Piccioli and the house’s atelier used those screens to create a roomy oxblood red and white gown, the shape of which invokes Papal robes. (Perhaps the look is a nod to Vatican history and the label’s Roman origins.) So striking was the dress that Piccioli chose to present it as the final 84th look, ending a procession of billowing chartreuse and fuchsia gowns, alongside feathered headpieces that appeared to float as models walked passed.
Among the show’s other standout pieces was a sequined light blue dress inspired by Wu Rui’s photographs Handkerchief (2021) and A Piece of China (2021). The dress was presented beneath a chiffon cape printed with images from the Milan-based artist’s works. Italian artist Alessandro Teoldi’s 2019 painting of silhouetted figures served as the pattern for another sweeping red gown; and Benni Bosetto painted abstract figures directly on the sewn pattern of a cashmere ensemble.
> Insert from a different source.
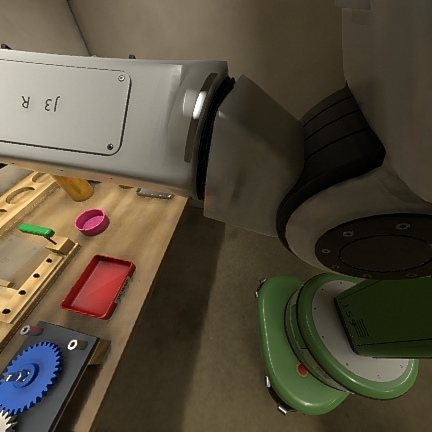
The clothes were presented underneath the arches of the Gaggiandre, a 16th-century shipyard. Designed by Renaissance architect Jacopo Sansovino, it was once among the city’s largest production centers, when Venice was at the center of a seafaring empire. The show’s runway wrapped around the shipyard’s dock creating a hovering effect above the canal water. Adding to the unreality of the presentation, the audience was asked to wear white head-to-toe to blend into the background better.
Now, Valentino has leveraged the antique site as a place of rebirth. “It was the only place in the world in which to present such a collection,” Piccioli said in a statement, “a context where nothing can be added or subtracted.” The bare setting was crucial to the collaboration.
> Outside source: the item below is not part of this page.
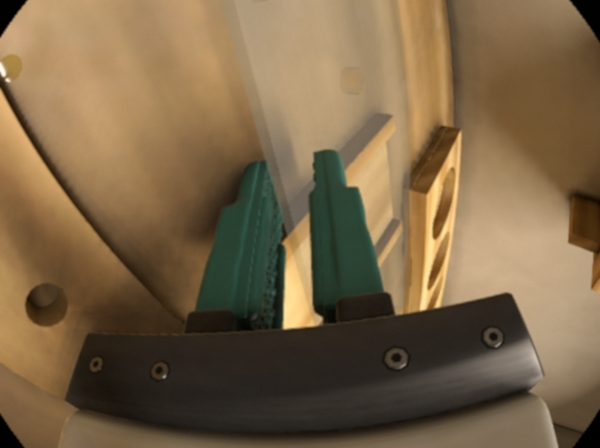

Venice is currently host to the Architecture Biennale, for which architects around the globe installed large-scale projects focused on designs for a post-Covid future. Nearby, there is a sprawling exhibition of video installations by Bruce Nauman at the Palazzo Grassi Punta della Dogana. Many of the city’s squares are still nearly vacant as tourist foot traffic has reached an all-time low.
Valentino is not the only label looking to art world collaborations to showcase its new wares. Saint Laurent’s creative director, Anthony Vacarello, has also tapped artists like Vanessa Beecroft and Helmut Lang for collaborative projects in recent years. In Venice on the previous night, Saint Laurent debuted a large-scale commissioned installation by multimedia artist Doug Aitken on the near-empty island of La Certosa, home only to brick ruins from the post-war era. Overlooking the Venetian lagoon, the colossal mirrored structure served as the stage for models debuting the brand’s latest menswear line.
Over the course of the pandemic, Piccioli has embraced the idea of freedom, aiming to cross boundaries of couture beyond sartorial conventions around gender, social archetypes, and functionality that typically dictate the fashion industry’s output. “Fashion is linked to the body and to movement,” the house said in a statement. “Art, however, is completely free from constraint.”